Negative keywords are not just cleanup.

They are intent filters.

Most PPC operators use them reactively. They look at search terms, find waste, and block it later.

That matters. But it is only half the job.

A better negative keyword workflow starts before the spend leaks.

You define the search intent you do not want to pay for. Then you use search terms to catch what slipped through.

That gives you a cleaner system:

Block obvious low-intent buckets upfront.
Review search terms regularly.
Add approved negatives safely.

AI helps when it turns this into a repeatable review workflow.

Not when it blindly blocks every zero-conversion query like a tiny budget assassin.

Negative keywords are really intent filters

Every Google search carries intent.

Some people want to buy.
Some want to compare.
Some want a definition.
Some want a job.
Some want your login page.

Paid search usually works best when you focus on commercial and transactional intent.

That means searches like:

  • “best accounting software for agencies”

  • “hire ppc agency”

  • “buy crm software”

  • “google ads consultant pricing”

These searches suggest buying intent.

But many searches do not.

Some search volume looks attractive. Then you read the intent.

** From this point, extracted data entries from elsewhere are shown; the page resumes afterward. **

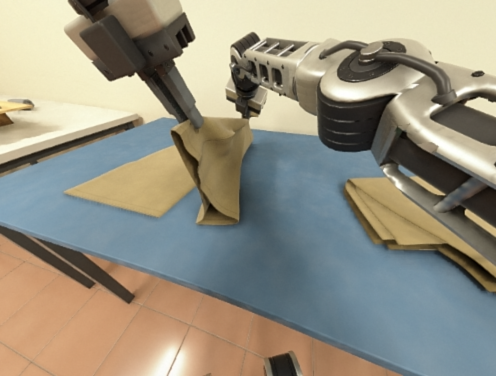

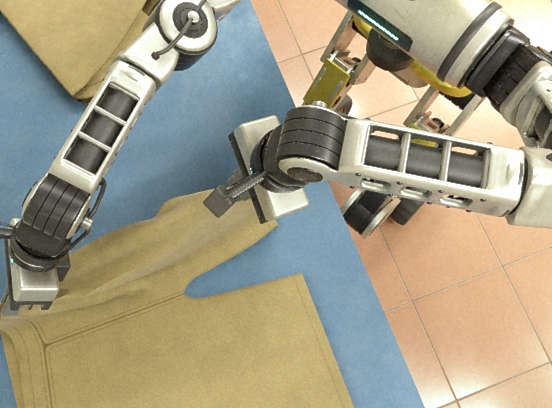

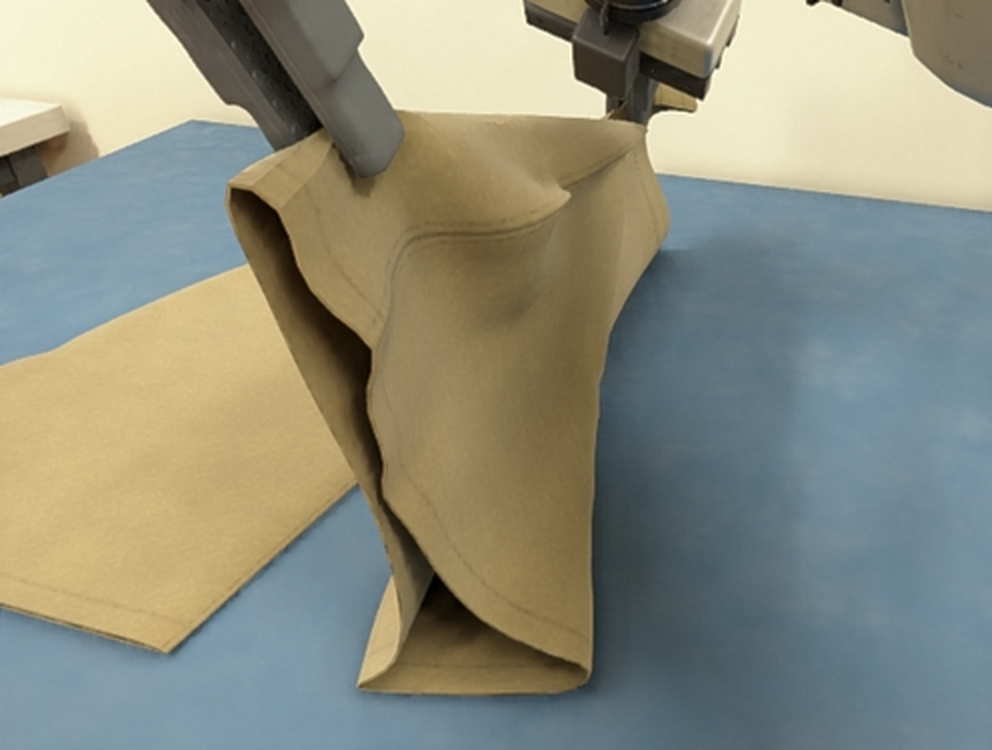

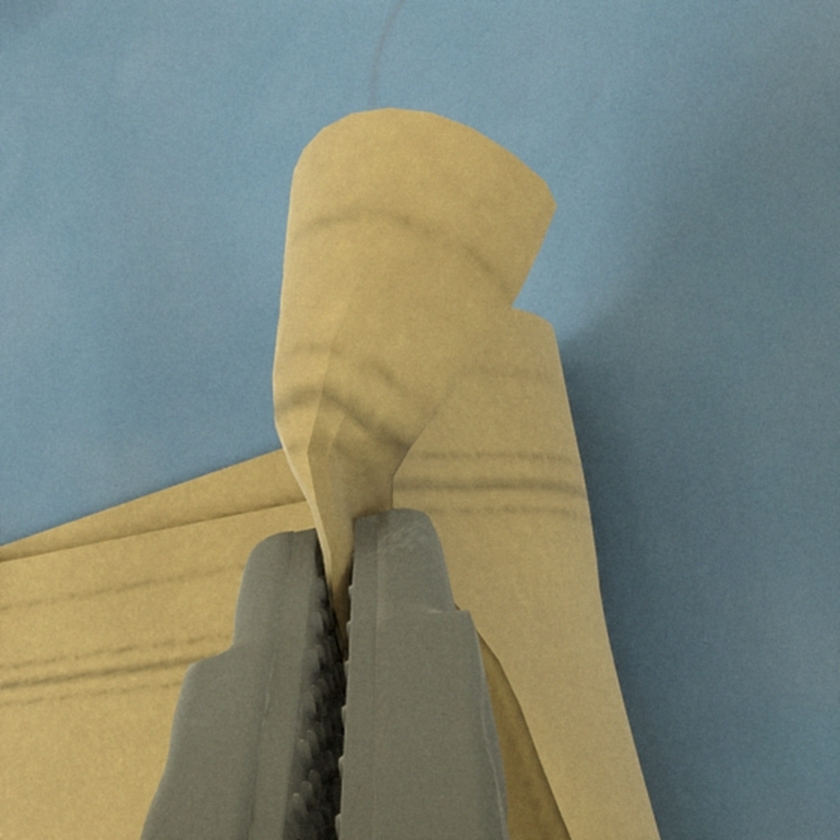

For most accounts, you usually want to exclude buckets like:

  • careers and hiring

  • investor or funding research

  • support and login queries

  • definitions and tutorials

  • free templates

  • DIY searches

  • student or course queries

  • unrelated adjacent categories

There are exceptions.

Sometimes informational searches are useful.
Sometimes competitor or comparison searches are intentional.
Sometimes support traffic belongs in a branded campaign.

But that should be a conscious choice.

Not an accident funded by your daily budget.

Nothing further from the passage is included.